Comment 6 Linus Torvalds 2018-07-09 22:22:01 UTC
Created attachment 277305 [details]
Trial patch for the "real" fix

This is the actual "fix".

It's a bit hacky (need to serialize the signal sequence reading), but it should work for testing.

It basically separates out the sending of multi-process signals (the ones that target a whole process group, or "all processes"), and adds a sequence count that gets incremented for those.

And only when *that* kind of signal hits the fork() window do we restart the fork.

I'm not hugely proud of that patch, and it will definitely need some further work, but I think it's in testable shape.

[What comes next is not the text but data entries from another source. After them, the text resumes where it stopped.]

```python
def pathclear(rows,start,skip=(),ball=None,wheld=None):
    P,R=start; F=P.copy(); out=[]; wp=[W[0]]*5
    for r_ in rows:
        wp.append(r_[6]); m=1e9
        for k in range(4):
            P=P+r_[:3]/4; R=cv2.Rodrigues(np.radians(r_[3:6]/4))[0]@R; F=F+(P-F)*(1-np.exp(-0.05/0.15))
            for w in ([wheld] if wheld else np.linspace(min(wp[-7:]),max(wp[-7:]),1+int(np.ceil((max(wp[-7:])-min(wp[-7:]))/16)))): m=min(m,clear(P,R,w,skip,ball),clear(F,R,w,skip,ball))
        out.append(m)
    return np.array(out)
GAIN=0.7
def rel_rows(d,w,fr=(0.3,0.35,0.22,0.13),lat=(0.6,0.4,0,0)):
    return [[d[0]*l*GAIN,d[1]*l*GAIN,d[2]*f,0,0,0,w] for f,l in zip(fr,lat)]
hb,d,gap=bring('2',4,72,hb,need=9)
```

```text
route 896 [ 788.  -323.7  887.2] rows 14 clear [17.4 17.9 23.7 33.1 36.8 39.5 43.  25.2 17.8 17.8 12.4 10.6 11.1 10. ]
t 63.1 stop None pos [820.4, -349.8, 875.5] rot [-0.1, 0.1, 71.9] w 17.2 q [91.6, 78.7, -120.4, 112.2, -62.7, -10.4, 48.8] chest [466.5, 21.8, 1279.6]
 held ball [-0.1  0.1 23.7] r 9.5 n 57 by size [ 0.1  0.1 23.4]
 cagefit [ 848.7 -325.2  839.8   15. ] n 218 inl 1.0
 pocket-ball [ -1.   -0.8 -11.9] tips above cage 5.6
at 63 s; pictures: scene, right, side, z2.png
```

It's against current -git, I don't know how well it backports to older kernels, so you may need to test this with a modern kernel.
Comment 7 Oleg Nesterov 2018-07-10 10:30:44 UTC
(In reply to Linus Torvalds from comment #6)
>
> and it will definitely need some further work

Yes... let me comment this patch.

--- a/include/linux/sched/signal.h	
+++ a/include/linux/sched/signal.h	
@@ -17,6 +17,7 @@ struct sighand_struct {
 	atomic_t		count;
 	struct k_sigaction	action[_NSIG];
 	spinlock_t		siglock;
+	unsigned		sequence;

this doesn't really matter, but I'd suggest to move it into signal_struct

+	/*
+	 * FIXME! This should use sighand locking, or possibly
+	 * just memory ordering.
+	 */
+	sigseq = current->sighand->sequence;
+	if (signal_pending(current))
+		return ERR_PTR(-ERESTARTNOINTR);
+

not only we need ->siglock, we need another recalc_sigpending(). Suppose that a
PGDID signal was already sent to the forking process, but signal_pending() == 0
because it was targeted to another thread.

+		/* Return if fatal signal, or if it was a multi-process signal */
+		if (fatal_signal_pending(current) || sigseq != current->sighand->sequence) {
+			retval = -ERESTARTNOINTR;
+			goto bad_fork_cancel_cgroup;
+		}

This is not enough. We need more checks, or perhaps we can add

                else
                        set_tsk_thread_flag(p, TIF_SIGPENDING); 

For example, a new thread should not start without TIF_SIGPENDING if
JOBCTL_STOP_PENDING is set (SIGSTOP/etc). Same for freezing(), probably
something else...


+static int group_send_sig_info_many(int sig, struct siginfo *info, struct task_struct *p)
+{
+	int ret;
+
+	rcu_read_lock();
+	ret = check_kill_permission(sig, info, p);
+	rcu_read_unlock();
+
+	if (!ret && sig) {
+		unsigned long flags;
+
+		if (lock_task_sighand(p, &flags)) {
+			p->sighand->sequence++;

Agreed, but probably we can cleanup this later (and kill this new helper).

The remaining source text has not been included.